Tuesday, January 12, 2010

Personal Narrative

Week 2 assignment in English Comp. Enjoy!

November 10th, 1991 is a day I will never forget and not just because it is my sister's birthday. It is the day I became a member of the Church of Jesus Christ of Latter-day Saints. My life has never been the same since. While I can't recall all the details of my actual baptism, I can recall what led up to this decision. Whenever I remember these events, they play out in technicolor in my head.

You see, I had been raised in a baptist church. The local church bus came to pick us up real early on Sundays and we got back late in the afternoon. My mother found it the perfect daycare situation and we were on that bus every week, whether we wanted to go or not. Every week the preacher got up and talked about why all the others denominations of Christianity were wrong and every week I listened. At the know-it-all age of 16, I approached my pastor with some specific theology questions. None of them he had answers for and I decided I wouldn't be attending church there or anywhere else until I found answers.

Time went by without much thought to the conversation I had with him until about a year later when my sister called me and told me she was getting baptized. I remember my response vividly. I said to her "what do you mean baptized, you are Catholic and have been sprinkled already." It was then that she informed me she had decided to change her religion and was getting baptized into the LDS church. I dropped the phone and FLIPPED out for real. Granted I knew NOTHING of how LDS people believed, I just remember my minister telling me their belief system was wrong. Sadly, I refused to attend her baptism; it is one of very few things I wish I'd have done differently.

Shortly after her baptism, we were traveling to a friend of mine's house. To get there, it required we drive right past the Portland Temple. To my dismay, my sister asked "isn't the temple right around here?" Before I knew it, we had deviated from the original course and were now on our way to the temple. I was angry, scared, and convinced we were going to hell. My sister and the boyfriend she had at the time got out of the car and didn't even ask if I wanted to come with them to walk the grounds. I figured if we were all going to hell for being there anyway, we might as well go together and quickly joined them.

The first thing I noticed was how quiet the grounds were. The Portland Temple is situated just off a major section of interstate. I could throw a rock from temple grounds into the highway if I wanted and yet, on temple grounds, the traffic is barely audible. After walking around the entire building I was willing to admit only one thing: it was absolutely beautiful. We got to the door of the temple and a woman dressed in white opened the door. Because I was the only one appropriately dressed, she only extended the invitation to come inside the building to me. There was NO WAY I was going in there. Are you KIDDING me. Heaven only knows what these people would do to me once they got me in there. I started backpedaling and my sister looked at me with her beautiful sad brown eyes as if to say "please sister, I'd do it for you" and I though I did demand they send search and rescue in for me if I wasn't out in 10 minutes, I relented.
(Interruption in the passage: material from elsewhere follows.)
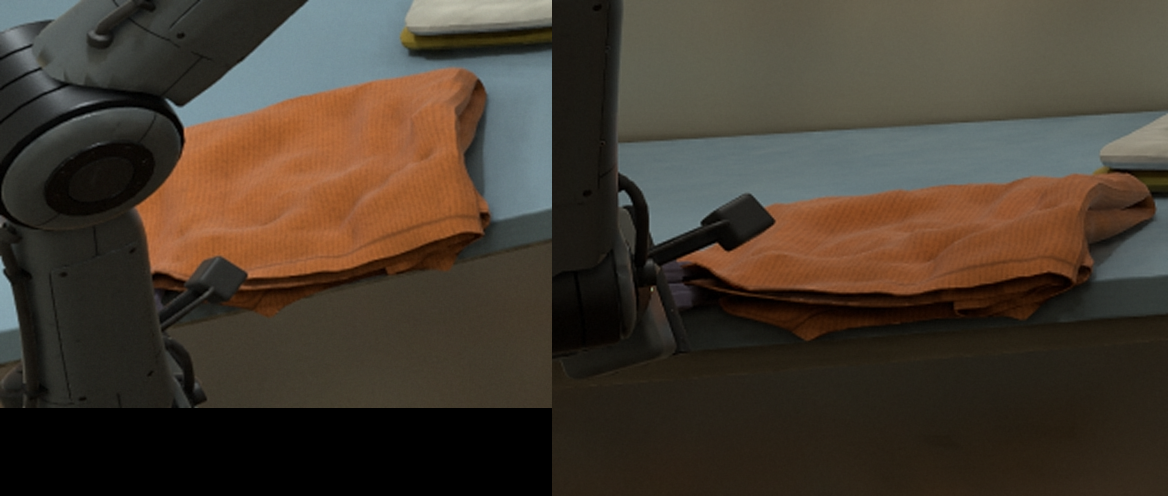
When I stepped onto the foyer's carpet the first thing I noticed was how velvety soft and padded it was. I imagine walking on this carpet must be what it feels like to walk on clouds. Everything was so simple and elegant. It was just beautiful, too beautiful to even begin to describe. Off the foyer is a garden room. The walls are marble and the ceiling is glass. Large flower beds provide sanctuary to an array of vegetation. I remember the orchids and bamboo because it was so uncommon to see things thing in Portland in October. I found a bench to sit on and just sat there thinking and reflecting and embracing the spirit of the temple. I looked through the glass ceiling of the temple at the spires and statue atop the temple in awe. And the peace, oh how I remember the peace. My life was in a little bit of turmoil at the time and here, in this building I never wanted to be in in the first place, I was finding perfect peace. After what my sister reports to be about 45 minutes or more, I finally returned to her and her boyfriend. The first thing she said was "wow her entire countenance is different."

We never made it to my friend's house that night. Instead, we went back to our apartment and I had a long involved conversation with my sister's missionaries. We talked all night and I came to an agreement. If they had detailed answers to my questions, I would let them teach me about their faith. As promised, the missionaries had the answers I had been seeking and 10 days later I was baptized. Now, some 18 years later, I have no idea where I would be today had it not been for this experience. Without this experience, I'm not sure I'd have ever joined the LDS church and without the LDS church, I don't know where I'd be.